2. Find an activity you enjoy

Did the famous endorphins not kick in when you tried to exercise other times? Well, it may have happened that you insisted on an activity that you didn't enjoy. There are many different sports and types of training today. They are as varied as the existing profiles. So, instead of giving up on having an active life, keep looking for a sport until you find one that aligns with your tastes.

One thing that helps is to make it easier to fit into your routine. Choose gyms that are close to your home or work, for example. Try to schedule classes for times when you are most physically active.

Another important characteristic to understand is whether you are better suited to group activities, whether in pairs or individually. Perhaps having a friend or partner with you will help you both to keep up the practice. Or maybe you can take advantage of the training time to be alone with your thoughts, in a moment of introspection. Physical activity can also be an excellent opportunity to socialize with a group.

Your preferred environment also influences, what is best (for you)?

  • Outdoor training?
  • Academy?
  • Training at home?

If you don't know, the secret is to try.

3. Count on professional guidance

A good personal trainer, in addition to making the activity safe, helps with motivation. He or she will also get to know you better, understand your goals with the practice and lead activities that are more aligned with your profile. He or she will know when to change the intensity of the workout and can answer any questions you may have.

Professional guidance can also be provided at the gym, by instructors there. It won’t be as individual as with a personal trainer, but it will help you a lot.

The teachers in group classes are great guides. They are someone you can turn to if you have any questions. Even with a small group, they can give you exercises at different levels. They also give you a boost of motivation.  

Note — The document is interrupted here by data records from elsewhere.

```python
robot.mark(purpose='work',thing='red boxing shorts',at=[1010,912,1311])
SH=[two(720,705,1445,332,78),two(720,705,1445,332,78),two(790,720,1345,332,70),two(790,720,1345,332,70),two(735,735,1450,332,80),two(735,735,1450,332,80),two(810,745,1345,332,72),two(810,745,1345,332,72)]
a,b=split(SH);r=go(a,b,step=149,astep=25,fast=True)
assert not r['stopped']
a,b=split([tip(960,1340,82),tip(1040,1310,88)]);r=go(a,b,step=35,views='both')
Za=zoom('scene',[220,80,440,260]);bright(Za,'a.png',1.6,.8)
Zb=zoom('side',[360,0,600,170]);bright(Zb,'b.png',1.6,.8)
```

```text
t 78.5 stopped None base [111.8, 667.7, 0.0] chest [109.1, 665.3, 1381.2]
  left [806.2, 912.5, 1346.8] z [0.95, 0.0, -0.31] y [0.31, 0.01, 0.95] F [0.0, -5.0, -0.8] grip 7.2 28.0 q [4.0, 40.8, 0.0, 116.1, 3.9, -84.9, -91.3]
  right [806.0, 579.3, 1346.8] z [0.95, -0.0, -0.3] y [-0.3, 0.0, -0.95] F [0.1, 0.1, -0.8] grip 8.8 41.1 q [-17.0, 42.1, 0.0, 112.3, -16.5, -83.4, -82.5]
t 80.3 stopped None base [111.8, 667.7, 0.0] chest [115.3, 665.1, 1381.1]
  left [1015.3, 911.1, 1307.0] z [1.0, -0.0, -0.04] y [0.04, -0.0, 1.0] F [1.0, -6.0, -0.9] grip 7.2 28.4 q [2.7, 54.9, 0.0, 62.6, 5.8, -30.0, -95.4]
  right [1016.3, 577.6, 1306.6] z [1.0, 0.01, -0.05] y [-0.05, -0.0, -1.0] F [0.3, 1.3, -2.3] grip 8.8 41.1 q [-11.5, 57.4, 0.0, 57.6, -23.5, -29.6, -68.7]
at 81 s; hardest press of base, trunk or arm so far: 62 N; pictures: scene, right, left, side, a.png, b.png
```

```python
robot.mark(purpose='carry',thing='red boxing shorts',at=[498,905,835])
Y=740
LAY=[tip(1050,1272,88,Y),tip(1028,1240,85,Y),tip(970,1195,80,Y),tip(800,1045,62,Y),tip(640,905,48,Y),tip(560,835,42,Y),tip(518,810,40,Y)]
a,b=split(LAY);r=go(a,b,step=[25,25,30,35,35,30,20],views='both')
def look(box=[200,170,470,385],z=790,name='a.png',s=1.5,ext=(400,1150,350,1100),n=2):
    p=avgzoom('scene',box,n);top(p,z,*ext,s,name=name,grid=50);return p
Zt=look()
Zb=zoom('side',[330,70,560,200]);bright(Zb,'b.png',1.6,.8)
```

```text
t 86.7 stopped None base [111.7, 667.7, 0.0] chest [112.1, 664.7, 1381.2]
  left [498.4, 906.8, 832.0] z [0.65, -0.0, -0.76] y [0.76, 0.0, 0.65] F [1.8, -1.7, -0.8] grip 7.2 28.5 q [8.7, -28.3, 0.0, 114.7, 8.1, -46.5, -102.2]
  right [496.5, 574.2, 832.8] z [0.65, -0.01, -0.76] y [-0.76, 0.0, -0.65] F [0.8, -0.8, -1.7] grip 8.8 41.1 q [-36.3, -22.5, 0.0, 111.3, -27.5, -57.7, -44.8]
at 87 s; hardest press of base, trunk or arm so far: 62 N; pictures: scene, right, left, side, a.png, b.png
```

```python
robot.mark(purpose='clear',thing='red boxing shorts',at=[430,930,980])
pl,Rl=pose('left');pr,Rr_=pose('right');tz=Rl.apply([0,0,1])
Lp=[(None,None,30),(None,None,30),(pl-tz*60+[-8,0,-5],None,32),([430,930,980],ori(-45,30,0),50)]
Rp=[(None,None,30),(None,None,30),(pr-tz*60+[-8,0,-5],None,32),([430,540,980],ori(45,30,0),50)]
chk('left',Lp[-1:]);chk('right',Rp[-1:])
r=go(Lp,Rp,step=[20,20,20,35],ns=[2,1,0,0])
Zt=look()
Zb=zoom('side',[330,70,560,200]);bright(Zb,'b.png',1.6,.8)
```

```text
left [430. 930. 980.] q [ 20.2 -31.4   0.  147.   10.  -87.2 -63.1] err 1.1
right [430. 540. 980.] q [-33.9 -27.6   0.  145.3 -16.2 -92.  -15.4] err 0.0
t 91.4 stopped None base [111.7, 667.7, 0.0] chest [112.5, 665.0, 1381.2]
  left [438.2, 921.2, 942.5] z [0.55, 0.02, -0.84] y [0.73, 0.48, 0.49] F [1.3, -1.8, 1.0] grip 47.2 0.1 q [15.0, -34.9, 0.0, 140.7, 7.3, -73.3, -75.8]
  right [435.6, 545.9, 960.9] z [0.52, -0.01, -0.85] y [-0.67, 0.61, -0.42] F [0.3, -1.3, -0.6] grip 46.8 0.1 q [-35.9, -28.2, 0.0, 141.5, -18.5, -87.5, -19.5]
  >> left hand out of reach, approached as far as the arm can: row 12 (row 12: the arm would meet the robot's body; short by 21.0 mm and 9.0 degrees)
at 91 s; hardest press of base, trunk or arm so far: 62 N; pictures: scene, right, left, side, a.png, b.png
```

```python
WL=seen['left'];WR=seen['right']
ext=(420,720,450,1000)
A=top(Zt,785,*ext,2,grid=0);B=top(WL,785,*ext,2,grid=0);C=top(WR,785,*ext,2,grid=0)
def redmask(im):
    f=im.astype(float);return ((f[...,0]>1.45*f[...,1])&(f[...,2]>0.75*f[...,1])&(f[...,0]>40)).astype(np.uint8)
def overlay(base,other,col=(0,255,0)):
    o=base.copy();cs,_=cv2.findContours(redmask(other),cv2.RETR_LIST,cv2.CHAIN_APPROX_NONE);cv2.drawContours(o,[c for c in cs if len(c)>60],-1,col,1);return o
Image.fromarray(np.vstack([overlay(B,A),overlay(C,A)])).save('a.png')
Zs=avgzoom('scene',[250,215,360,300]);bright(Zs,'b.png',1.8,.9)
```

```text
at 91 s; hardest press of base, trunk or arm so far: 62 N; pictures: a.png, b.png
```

4. Don't forget about pre and post-workout

There are those who think they should start with everything. So, in addition to overdoing the intensity of their workout, they decide to go on a diet as well. But be careful, no radical diets. Those who train need energy to perform the exercises. In fact, pre-workout is important to avoid catabolism, when the body uses muscle molecules to extract energy. This can also occur after training.

Therefore, the combination of diet and training must be done strategically, preferably with professional guidance.

Before and after training, invest in a good source of energy, such as Bold bars.

They have 20 grams of protein, plus all the other macronutrients in balance – carbohydrates, fat and fiber. The protein bar also contains no added sugar, trans fat or gluten. All of this makes Bold an excellent pre and post-workout snack.

5. Celebrate small achievements

Celebrating releases another hormone that is essential for well-being: dopamine. And we have good news. Do you know that good feeling you get when you start something? It also has to do with the chemical process of dopamine. It is released whenever we start something important and when we reach a goal. But it doesn't have to be far away. If you want to run a marathon, every mile counts.

Famous!

It could be a little dance, a photo on your stories, a little video on Tik Tok or a ritual of your own. The important thing is to celebrate and show your body that you are making progress. The brain is addicted to rewards to keep you on track. So, signal this to yourself. It may sound crazy, but it is pure science.

It also brings the necessary motivation for the next steps.

Bonus: Change your workout to keep stimulating yourself and your body

Changing the intensity of your workout will continue to stimulate your body to progress. Otherwise, you will hit a plateau. In other words, you will stop losing lean mass and gaining muscle, for example. The skills you gained through your workout will also plateau if you don't change the stimuli.

Accompanied by a good personal trainer or teacher in group classes, he will guide you through this process.

Staying on the same path can also bore you. Keep up the surreal routine, then let's enjoy the new things in your fitness life.